Last week I was on the Today show. FUN! Here are the highlights:

I revisited some of my fave NYC haunts while shooting the taped package they ran right before my live segment with one of their correspondents. Jenna Wolfe and I went to Carnegie Deli, Jewel Bako, Bowery Congee, and several other hot spots that I adore. They did a nice job with the taped piece, but they played the “fear factor” card a bit too much, I thought. The day of the show, we arrived nice and early and hung in the green room with Chris Matthews and his entourage of brainy politicos. Matthews is a baseball nut, and we chatted about the Yanks, Twins, and the AL. Twinkle (Jenna Bush) arrived amidst a hailstorm of security. The First Family’s personal security detail is an awesome thing to see in action, especially up close. Originally I was going to be on the couch with Matt, but since Jenna did three segments inside with Anne, the producers thought I should be outside on the plaza with all four hosts. It was a difficult thing to pull off. Four minutes, five egos, ten plates of food . . . . I would have preferred to spend the time talking to one host about sharing food and experiencing other cultures, but I’ll have to wait until next time. Meredith and Matt are very kind and sincere people, very welcoming. Roker is a goofball. Curry is phenomenal. She is the most calm and inclusive host on the set.

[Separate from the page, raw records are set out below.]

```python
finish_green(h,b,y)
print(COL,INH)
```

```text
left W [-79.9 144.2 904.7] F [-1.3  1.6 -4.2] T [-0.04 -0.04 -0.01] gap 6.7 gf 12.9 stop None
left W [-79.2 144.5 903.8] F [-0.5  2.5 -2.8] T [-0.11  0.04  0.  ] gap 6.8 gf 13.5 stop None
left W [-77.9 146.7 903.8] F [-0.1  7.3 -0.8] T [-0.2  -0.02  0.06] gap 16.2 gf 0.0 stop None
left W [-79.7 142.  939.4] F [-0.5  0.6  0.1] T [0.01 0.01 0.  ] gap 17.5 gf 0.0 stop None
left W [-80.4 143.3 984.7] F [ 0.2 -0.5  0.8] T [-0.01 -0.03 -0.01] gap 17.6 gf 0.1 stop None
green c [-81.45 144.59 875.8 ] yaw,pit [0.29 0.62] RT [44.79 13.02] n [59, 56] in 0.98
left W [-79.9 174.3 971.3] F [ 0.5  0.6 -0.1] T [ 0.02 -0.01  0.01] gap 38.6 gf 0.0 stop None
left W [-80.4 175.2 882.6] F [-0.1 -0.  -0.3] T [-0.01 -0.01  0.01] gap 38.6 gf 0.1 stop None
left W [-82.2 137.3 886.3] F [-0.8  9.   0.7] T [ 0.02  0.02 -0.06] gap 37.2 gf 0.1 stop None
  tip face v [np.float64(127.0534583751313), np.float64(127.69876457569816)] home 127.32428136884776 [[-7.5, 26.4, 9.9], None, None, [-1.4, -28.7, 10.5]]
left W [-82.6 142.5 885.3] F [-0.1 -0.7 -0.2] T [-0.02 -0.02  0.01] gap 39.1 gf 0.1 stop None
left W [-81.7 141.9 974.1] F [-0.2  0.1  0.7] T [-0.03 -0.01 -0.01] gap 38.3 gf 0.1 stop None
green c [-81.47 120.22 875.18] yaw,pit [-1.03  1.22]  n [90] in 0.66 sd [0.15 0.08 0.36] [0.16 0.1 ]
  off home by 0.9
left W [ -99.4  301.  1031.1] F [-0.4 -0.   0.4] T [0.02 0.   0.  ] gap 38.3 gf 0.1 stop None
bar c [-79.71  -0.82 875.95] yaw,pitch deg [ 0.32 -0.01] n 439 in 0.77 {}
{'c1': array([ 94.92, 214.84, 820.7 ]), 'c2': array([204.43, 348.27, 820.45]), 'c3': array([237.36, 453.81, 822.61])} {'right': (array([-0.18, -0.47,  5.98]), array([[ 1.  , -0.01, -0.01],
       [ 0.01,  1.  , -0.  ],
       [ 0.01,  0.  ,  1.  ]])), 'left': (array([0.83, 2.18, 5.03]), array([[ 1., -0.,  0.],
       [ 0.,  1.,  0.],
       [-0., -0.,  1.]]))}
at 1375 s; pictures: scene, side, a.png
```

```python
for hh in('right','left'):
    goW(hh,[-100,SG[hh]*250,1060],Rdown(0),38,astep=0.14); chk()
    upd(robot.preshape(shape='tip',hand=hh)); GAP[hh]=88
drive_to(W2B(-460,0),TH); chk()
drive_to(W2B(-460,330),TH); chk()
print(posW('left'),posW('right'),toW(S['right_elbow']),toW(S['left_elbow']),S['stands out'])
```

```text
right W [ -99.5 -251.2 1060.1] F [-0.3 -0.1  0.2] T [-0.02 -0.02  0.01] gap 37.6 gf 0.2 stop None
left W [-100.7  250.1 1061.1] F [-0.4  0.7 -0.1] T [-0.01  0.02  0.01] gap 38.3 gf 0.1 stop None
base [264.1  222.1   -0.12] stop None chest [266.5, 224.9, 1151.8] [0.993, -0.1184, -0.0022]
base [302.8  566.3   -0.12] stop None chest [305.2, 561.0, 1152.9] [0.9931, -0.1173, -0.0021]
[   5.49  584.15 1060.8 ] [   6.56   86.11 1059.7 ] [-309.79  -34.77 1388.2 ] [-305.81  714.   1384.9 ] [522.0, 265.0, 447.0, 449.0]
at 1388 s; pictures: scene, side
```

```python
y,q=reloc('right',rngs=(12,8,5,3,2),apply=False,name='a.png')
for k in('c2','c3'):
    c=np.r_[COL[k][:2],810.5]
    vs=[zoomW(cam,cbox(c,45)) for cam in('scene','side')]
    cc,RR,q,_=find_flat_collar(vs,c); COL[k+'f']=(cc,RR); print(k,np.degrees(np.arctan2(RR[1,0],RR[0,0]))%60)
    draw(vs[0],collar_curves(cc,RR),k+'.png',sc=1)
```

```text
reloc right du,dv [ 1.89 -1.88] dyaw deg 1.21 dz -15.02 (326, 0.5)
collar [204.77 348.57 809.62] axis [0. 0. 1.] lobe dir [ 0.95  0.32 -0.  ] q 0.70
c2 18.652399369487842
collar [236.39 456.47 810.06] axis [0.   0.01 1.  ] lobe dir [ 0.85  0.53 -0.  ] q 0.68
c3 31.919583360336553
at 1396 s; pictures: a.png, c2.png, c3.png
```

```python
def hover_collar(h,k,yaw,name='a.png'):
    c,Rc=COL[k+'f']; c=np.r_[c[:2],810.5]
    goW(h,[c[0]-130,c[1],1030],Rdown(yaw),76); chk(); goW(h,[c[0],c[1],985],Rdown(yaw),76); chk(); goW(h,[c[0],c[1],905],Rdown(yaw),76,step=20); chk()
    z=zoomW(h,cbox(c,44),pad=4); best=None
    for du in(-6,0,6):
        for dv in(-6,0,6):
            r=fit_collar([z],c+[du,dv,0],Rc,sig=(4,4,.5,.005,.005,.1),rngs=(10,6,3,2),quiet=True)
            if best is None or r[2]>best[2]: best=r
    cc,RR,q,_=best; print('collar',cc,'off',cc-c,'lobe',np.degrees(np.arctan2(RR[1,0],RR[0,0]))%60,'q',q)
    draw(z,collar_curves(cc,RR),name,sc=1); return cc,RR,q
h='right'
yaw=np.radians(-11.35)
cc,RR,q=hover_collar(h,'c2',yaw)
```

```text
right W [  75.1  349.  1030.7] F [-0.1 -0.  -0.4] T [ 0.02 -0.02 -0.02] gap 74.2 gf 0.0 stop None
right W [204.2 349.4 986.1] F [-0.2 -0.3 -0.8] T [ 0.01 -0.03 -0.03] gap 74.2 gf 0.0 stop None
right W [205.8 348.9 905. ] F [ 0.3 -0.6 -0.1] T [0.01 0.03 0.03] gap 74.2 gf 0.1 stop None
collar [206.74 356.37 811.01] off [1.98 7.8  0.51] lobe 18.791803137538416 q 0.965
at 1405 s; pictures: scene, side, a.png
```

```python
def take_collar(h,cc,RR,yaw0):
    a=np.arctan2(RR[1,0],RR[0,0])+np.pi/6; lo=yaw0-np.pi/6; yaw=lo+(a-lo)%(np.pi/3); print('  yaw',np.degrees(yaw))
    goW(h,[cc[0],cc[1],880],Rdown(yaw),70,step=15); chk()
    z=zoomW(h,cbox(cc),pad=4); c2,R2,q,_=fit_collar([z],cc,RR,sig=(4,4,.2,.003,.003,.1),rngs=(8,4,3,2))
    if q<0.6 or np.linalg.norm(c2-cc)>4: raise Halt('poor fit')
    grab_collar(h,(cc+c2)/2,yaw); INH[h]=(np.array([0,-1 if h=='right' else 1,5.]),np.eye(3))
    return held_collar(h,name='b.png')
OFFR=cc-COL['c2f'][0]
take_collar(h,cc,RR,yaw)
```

My wife and I were staying at the Ritz, just a block away as the venerable Plaza Hotel turned a hundred years old. Matthew Broderick cut the cake. We ran downtown before the scene got too hectic and had dinner at one of our favorite restaurants, Da Silvano. This restaurant has been open since I was a young man, and it’s nothing fancy—a small little trattoria—but the food is great and the people-watching even better. We had thin buttery slices of prosciutto that come served on a sheet of thick butcher paper, a large bowl of steamed mussels, sautéed calf's liver with sage and brown butter, and some spaghetti puttanesca . . . but the stars of the night were the twelve truffle courses. The fresh white truffles of Alba are just now in markets, and the owner of the restaurant showered us with a few dishes that are part of their fall truffle menu. First we tried the creamy white polenta, topped with a quartet of perfectly fried quail eggs crowned with a small snowdrift of shaved white truffle. Next up was a small softball of milky and warm burrata with shaved bottarga and white truffle. Oh my lord, are white truffles good.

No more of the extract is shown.